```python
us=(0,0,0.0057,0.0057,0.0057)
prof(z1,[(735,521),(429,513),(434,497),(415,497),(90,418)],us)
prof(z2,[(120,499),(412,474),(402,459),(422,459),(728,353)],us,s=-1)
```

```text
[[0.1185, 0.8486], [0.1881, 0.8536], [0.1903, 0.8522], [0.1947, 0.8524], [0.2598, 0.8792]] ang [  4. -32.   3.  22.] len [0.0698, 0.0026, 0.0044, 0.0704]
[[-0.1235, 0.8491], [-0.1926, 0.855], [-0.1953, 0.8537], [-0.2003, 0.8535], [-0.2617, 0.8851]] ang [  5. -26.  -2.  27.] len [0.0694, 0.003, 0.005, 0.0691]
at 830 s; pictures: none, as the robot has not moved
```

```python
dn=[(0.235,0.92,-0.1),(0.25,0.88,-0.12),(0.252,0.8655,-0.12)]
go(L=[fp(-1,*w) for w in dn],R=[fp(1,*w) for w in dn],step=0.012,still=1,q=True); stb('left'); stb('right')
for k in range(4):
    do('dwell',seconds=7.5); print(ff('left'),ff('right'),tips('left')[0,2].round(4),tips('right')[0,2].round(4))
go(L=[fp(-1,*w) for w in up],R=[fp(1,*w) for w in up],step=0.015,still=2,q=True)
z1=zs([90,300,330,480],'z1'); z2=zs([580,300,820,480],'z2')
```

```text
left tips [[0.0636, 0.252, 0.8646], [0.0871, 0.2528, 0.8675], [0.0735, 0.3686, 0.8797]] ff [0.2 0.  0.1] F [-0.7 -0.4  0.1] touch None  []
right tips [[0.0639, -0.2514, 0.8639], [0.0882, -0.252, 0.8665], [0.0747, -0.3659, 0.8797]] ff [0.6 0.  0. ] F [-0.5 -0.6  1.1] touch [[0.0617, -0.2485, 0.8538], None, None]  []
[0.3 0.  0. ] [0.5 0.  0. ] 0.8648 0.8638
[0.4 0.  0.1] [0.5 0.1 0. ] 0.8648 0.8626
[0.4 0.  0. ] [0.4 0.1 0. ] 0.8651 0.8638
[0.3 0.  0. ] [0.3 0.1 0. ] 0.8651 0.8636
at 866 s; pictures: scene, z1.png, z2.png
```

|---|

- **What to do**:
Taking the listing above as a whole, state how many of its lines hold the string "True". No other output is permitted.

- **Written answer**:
2